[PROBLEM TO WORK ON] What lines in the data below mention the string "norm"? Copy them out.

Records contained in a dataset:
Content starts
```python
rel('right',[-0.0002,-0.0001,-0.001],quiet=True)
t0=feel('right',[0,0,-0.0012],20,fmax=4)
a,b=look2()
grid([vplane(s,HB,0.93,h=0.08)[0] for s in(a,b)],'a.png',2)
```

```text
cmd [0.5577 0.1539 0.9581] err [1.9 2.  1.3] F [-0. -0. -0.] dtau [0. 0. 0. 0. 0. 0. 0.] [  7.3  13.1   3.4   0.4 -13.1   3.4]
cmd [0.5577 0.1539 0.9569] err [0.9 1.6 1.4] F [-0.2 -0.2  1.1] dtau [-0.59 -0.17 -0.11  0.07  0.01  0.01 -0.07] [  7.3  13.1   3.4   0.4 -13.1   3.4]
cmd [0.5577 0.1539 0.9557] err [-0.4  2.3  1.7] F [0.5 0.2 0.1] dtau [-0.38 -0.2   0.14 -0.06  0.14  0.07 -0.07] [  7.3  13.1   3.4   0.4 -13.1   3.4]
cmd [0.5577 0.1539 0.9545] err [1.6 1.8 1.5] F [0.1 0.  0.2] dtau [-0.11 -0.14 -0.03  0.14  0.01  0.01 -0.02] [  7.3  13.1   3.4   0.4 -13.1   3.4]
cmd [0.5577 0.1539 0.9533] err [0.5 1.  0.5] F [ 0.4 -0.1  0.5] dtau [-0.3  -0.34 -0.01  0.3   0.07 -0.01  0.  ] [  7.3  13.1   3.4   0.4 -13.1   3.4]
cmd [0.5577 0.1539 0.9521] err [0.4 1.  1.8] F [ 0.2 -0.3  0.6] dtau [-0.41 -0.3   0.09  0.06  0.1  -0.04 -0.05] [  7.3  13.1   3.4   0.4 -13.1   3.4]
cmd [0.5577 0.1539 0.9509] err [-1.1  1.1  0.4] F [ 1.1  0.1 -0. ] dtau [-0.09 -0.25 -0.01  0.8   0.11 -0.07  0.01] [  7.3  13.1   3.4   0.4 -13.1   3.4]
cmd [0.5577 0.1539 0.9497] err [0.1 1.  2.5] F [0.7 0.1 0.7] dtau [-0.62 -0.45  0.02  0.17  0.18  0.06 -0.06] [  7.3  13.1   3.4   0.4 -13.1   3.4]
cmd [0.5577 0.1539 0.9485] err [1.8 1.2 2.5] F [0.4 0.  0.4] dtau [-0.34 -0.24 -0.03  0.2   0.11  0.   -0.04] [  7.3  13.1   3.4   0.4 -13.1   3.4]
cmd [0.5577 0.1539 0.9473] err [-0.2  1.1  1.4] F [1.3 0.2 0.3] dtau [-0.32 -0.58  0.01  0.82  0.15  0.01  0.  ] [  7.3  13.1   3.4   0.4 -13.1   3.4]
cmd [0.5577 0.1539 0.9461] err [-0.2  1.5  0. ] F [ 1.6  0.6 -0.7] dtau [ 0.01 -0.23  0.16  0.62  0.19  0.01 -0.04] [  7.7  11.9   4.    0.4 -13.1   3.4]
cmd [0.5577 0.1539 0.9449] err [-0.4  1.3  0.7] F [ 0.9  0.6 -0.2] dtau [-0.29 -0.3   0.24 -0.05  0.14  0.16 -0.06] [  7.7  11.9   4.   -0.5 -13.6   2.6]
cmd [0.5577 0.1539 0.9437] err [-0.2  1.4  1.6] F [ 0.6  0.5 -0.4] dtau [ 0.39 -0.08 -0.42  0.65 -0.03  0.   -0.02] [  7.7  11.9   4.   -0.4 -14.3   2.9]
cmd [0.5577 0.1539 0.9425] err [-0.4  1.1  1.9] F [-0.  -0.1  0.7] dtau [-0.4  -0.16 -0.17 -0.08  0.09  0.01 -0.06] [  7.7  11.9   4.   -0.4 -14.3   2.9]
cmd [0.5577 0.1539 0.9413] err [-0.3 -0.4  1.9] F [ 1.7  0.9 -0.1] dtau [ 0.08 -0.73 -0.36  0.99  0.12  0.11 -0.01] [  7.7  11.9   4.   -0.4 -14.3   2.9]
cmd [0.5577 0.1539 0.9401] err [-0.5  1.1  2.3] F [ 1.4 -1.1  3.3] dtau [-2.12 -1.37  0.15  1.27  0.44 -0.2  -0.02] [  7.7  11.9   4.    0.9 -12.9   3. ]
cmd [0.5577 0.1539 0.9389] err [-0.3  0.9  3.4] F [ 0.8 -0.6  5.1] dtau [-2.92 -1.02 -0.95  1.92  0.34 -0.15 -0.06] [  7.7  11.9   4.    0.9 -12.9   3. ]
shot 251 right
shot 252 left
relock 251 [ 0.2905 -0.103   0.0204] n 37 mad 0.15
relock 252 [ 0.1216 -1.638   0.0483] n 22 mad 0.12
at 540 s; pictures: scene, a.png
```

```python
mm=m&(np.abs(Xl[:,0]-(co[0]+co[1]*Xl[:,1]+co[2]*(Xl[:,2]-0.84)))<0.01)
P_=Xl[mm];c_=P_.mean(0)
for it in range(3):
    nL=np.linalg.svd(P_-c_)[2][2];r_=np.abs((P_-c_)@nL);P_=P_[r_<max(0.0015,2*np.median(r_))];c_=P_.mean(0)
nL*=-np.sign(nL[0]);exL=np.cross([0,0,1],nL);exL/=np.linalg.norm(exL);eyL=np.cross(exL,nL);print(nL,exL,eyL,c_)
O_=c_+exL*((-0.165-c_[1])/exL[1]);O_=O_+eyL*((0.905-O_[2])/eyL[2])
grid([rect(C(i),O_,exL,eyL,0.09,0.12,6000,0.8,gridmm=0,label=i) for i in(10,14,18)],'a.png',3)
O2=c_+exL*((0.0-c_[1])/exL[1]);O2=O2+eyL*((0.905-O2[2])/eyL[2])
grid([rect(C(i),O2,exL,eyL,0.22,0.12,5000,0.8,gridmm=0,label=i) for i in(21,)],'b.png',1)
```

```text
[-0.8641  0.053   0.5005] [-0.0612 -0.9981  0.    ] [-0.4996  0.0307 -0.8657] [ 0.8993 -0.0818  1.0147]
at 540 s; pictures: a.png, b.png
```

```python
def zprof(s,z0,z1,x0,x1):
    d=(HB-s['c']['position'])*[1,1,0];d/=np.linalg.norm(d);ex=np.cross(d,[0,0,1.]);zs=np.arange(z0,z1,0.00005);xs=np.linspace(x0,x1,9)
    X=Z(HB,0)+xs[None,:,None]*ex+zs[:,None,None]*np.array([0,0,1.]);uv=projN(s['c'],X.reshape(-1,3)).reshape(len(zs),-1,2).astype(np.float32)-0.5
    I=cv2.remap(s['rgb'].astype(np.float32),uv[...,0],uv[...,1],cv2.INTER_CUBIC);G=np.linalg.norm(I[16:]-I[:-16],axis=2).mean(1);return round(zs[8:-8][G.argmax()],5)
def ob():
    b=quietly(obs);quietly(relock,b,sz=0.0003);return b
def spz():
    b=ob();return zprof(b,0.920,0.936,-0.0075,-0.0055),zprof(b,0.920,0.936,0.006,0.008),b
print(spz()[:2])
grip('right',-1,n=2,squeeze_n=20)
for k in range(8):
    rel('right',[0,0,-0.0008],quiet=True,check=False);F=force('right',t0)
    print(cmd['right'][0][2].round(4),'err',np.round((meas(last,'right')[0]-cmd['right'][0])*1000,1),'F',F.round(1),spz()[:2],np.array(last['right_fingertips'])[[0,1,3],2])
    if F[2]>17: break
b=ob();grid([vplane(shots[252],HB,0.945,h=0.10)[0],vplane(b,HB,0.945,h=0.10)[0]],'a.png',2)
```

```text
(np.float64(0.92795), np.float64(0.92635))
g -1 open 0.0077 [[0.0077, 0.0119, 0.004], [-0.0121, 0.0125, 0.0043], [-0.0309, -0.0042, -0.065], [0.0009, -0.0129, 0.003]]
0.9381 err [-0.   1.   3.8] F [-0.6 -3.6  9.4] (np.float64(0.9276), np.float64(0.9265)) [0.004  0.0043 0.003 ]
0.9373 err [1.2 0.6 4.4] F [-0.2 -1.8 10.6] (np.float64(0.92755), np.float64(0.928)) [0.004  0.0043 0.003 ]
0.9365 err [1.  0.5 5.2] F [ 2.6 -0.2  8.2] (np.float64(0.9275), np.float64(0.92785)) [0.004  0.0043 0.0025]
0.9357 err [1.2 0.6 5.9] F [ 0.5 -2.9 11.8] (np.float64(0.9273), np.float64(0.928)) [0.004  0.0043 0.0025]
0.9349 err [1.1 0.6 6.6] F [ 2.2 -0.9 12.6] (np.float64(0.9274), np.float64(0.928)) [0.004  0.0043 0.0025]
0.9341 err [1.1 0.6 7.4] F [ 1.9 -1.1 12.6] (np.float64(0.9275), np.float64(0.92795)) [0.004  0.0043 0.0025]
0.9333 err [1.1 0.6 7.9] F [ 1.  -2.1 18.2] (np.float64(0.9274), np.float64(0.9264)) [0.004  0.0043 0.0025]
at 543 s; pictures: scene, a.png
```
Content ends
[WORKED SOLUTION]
nL*=-np.sign(nL[0]);exL=np.cross([0,0,1],nL);exL/=np.linalg.norm(exL);eyL=np.cross(exL,nL);print(nL,exL,eyL,c_)
    d=(HB-s['c']['position'])*[1,1,0];d/=np.linalg.norm(d);ex=np.cross(d,[0,0,1.]);zs=np.arange(z0,z1,0.00005);xs=np.linspace(x0,x1,9)
    I=cv2.remap(s['rgb'].astype(np.float32),uv[...,0],uv[...,1],cv2.INTER_CUBIC);G=np.linalg.norm(I[16:]-I[:-16],axis=2).mean(1);return round(zs[8:-8][G.argmax()],5)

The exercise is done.